From the performance testing side the problem is that performance engineering teams don’t scale well, even
assuming that they are competent and effective. At least not in their traditional form. They work well in traditional
corporate environments where they check products for performance before release, but they face challenges as
soon as we start to expand the scope of performance engineering (early involvement, more
products/configurations/scenarios, etc.). And agile projects, where we need to test the product each iteration or
build, expose the problem through an increased volume of work to do.
Just to avoid misunderstandings, I am a strong supporter of having performance teams and I believe that it is the
best approach to building performance culture. Performance is a special area and performance specialists should
have an opportunity to work together to grow professionally. The details of organizational structure may vary, but a
center of performance expertise (formal or informal) should exist. Only thing said here is that while the approach
works fine in traditional environments, it needs major changes in organization, tools, and skills when the scope of
performance engineering should be extended (as in the case of agile projects).
Remedies recommended are usually automation and making performance everyone jobs (full immersion)
[CRIS09, BARB11]. However they haven’t yet developed in mature practices and probably will vary much more
depending on context than the traditional approach.
Automation means here not only using tools (in performance testing we almost always use tools), but automating
the whole process including setting up environment, running tests, and reporting / analyzing results. Historically
performance testing automation was almost non-existent (at least in traditional environments). Performance
testing automation is much more difficult than, for example, functional testing automation. Setups are much more
complicated. A list of possible issues is long. Results are complex (not just pass/fail). It is not easy to compare two
result sets. So it is definitely much more difficult and may require more human intervention. And, of course,
changing interfaces is a major challenge. Especially when recording is used to create scripts as it is difficult to
predict if product changes break scripts.
The cost of performance testing automation is high. You need to know system well enough to make meaningful
automation. Automation for a new system doesn't make much sense - overheads are too high. So there was
almost no automation in traditional environment (with testing in the end with a record/playback tool). When you
test the system once in a while before a next major release, chances to re-use your artifacts are low.

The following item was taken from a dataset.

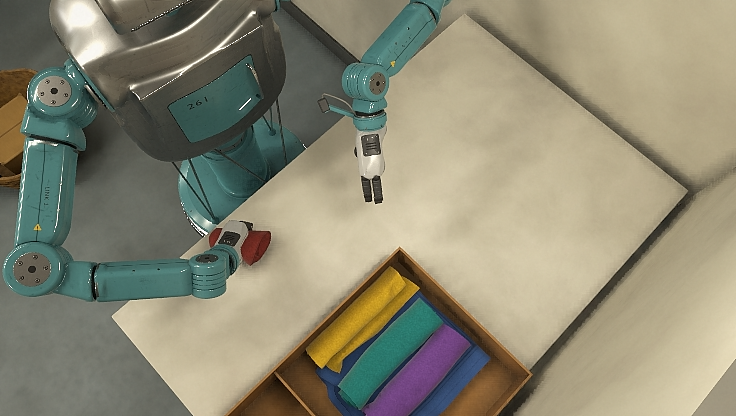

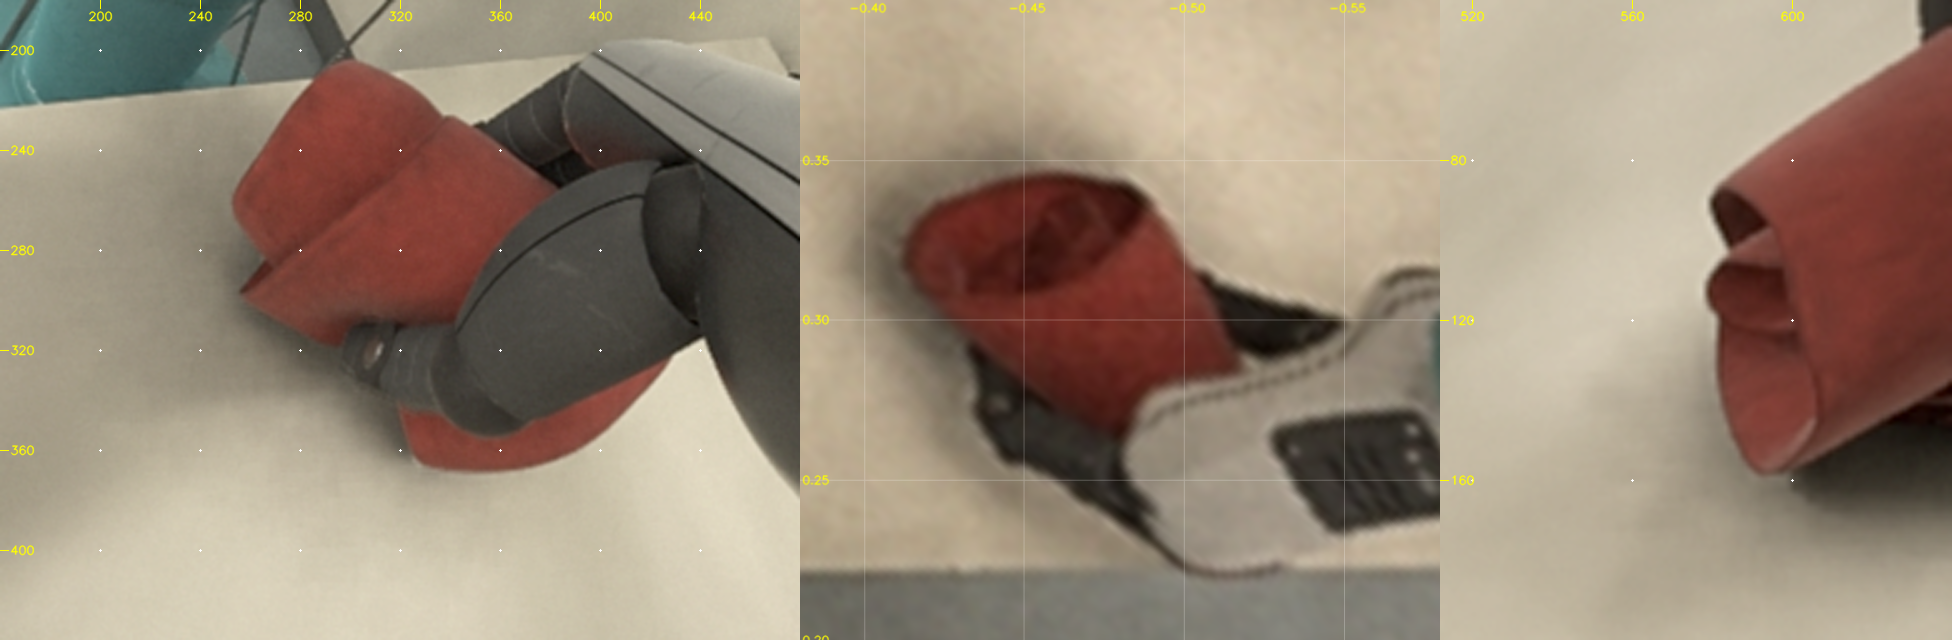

It is opposite when the same system is tested again and again (as it should be in agile projects). It makes sense
to invest in setting up automation. It rarely happened in traditional environments – even if you test each release,
they are far apart and the difference between the releases prevents re-using the artifacts (especially with recorded
scripts – APIs, for example, is usually more stable). So demand for automation was rather low and tool vendors
didn't pay much attention to it. Well, the situation is changing – we may see more automation-related features in
load testing tools soon.
While automation would take a significant role in the future, it addresses one side of the challenge. Another side
of agile challenge is usually left unmentioned. The blessing of agile development – allowing to test the system
early – highlights that for early testing we need another mindset and another set of skills and tools. Performance
7. testing of new systems is agile and exploratory in itself and can't be replaced by automation (well, at least not in
the foreseen future). Automation would complement it – together with additional input from development
offloading performance engineers from routine tasks not requiring sophisticated research and analysis. But testing
early – bringing most benefits by identifying problems early when the cost of their fixing is low – does require
research and analysis, it is not a routine activity and can’t be easily formalized.
It is similar to functional testing where both automated regression testing and exploratory testing are needed
[BACH16] – with the difference that tools are used in performance testing in any case and setting up continuous
performance testing is much more new and challenging.
The problem is that early performance testing requires a mentality change from a simplistic "record/playback"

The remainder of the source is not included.